Rock e motori: molte gioie e pochi dolori

Fin dai suoi albori la musica rock e i motori sono andati da subito d’accordo. Se è vero che Elvis Presley, prima di imbracciare la chitarra stringeva tra le mani il robusto volante di un camion, è vero pure che le automobili veloci e lussuose da sempre sono apparse un rafforzativo alla virilità che le rockstar di ogni tempo hanno sempre voluto sfoggiare.

Certo, sono concetti che oggi fanno sorridere – giustamente – eppure il mondo dell’automotive ancora oggi rimane foriero di status symbol che ogni vero rocker ama sfoggiare.

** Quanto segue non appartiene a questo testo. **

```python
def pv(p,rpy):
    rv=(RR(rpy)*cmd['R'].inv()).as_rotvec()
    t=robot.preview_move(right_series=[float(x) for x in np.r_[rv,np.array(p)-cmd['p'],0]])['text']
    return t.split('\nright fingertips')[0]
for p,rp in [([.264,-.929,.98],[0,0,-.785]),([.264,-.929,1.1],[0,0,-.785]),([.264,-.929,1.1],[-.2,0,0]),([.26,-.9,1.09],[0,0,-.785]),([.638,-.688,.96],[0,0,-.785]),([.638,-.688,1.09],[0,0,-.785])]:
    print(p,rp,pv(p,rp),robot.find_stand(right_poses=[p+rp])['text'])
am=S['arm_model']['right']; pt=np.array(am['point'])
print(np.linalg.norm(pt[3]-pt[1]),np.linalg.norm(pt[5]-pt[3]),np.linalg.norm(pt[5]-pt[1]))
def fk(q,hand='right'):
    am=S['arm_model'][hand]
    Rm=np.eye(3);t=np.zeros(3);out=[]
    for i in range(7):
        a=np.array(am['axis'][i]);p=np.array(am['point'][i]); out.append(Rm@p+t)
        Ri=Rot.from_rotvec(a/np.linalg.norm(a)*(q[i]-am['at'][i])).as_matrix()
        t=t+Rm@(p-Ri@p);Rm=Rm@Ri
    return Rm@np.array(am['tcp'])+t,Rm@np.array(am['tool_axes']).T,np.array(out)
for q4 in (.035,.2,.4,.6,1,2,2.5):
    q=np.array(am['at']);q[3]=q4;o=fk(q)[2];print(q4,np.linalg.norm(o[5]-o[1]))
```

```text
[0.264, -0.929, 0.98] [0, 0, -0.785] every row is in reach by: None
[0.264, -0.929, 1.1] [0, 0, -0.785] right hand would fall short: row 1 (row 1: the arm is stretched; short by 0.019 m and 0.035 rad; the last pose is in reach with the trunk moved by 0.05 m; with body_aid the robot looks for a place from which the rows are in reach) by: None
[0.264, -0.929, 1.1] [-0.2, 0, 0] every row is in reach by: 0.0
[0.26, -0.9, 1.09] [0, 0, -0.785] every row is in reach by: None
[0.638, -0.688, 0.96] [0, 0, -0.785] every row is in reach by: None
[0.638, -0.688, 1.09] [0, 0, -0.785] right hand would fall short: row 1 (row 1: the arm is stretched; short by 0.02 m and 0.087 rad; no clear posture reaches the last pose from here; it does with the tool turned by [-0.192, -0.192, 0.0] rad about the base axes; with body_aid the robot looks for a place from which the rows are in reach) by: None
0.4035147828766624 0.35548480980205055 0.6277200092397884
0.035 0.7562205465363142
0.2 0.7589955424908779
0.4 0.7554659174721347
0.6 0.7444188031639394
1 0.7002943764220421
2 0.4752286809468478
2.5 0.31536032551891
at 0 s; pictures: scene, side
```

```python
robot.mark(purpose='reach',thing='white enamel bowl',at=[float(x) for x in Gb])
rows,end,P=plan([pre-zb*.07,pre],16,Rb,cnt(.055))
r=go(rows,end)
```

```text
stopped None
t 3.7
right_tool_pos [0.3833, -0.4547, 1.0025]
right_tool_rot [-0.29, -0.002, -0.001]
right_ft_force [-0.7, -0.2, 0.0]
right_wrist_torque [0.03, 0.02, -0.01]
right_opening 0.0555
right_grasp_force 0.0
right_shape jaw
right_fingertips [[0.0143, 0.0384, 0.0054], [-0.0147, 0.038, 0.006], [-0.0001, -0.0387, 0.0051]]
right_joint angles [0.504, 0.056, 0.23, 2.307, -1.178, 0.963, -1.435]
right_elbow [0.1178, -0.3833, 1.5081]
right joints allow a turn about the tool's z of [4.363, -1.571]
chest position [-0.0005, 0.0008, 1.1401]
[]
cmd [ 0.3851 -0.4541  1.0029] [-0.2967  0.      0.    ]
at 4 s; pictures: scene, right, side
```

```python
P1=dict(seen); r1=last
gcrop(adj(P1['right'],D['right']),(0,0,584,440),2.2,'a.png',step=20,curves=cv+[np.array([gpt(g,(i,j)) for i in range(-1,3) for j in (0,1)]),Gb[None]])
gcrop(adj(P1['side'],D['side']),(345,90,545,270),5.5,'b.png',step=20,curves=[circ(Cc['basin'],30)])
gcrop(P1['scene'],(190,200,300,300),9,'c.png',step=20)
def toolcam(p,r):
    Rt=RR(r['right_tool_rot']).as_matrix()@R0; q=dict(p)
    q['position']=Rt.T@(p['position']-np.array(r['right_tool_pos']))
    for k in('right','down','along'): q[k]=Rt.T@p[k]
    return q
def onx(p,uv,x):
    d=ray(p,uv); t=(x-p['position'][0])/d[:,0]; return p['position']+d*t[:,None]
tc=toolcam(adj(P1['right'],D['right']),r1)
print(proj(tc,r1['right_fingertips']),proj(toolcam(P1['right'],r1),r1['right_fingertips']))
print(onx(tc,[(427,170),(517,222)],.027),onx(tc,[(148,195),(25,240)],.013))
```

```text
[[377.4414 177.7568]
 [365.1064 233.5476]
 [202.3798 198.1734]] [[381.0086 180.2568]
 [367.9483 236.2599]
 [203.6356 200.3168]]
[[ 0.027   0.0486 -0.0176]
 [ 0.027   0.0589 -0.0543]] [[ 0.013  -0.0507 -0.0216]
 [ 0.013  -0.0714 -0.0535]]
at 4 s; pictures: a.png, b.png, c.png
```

All’inizio, ovviamente, fu l’America, e con essa i suoi poderosi miti motoristici. Sempre all’avanguardia nella tecnologia, gli USA paradossalmente sono atavicamente indietro in quanto a raffinatezze automobilistiche. Negli anni ’50 e ’60 le enormi sportive americane venivano regolarmente ridicolizzate come prestazioni dalle minuscole – per i loro canoni – Alfa Romeo e Lotus; ciò non toglie che vetture come la Ford Thunderbird (Jaguar & Thunderbird di Chuck Berry) e le lussuose Cadillac fossero un punto d’arrivo per irocker a stelle e strisce.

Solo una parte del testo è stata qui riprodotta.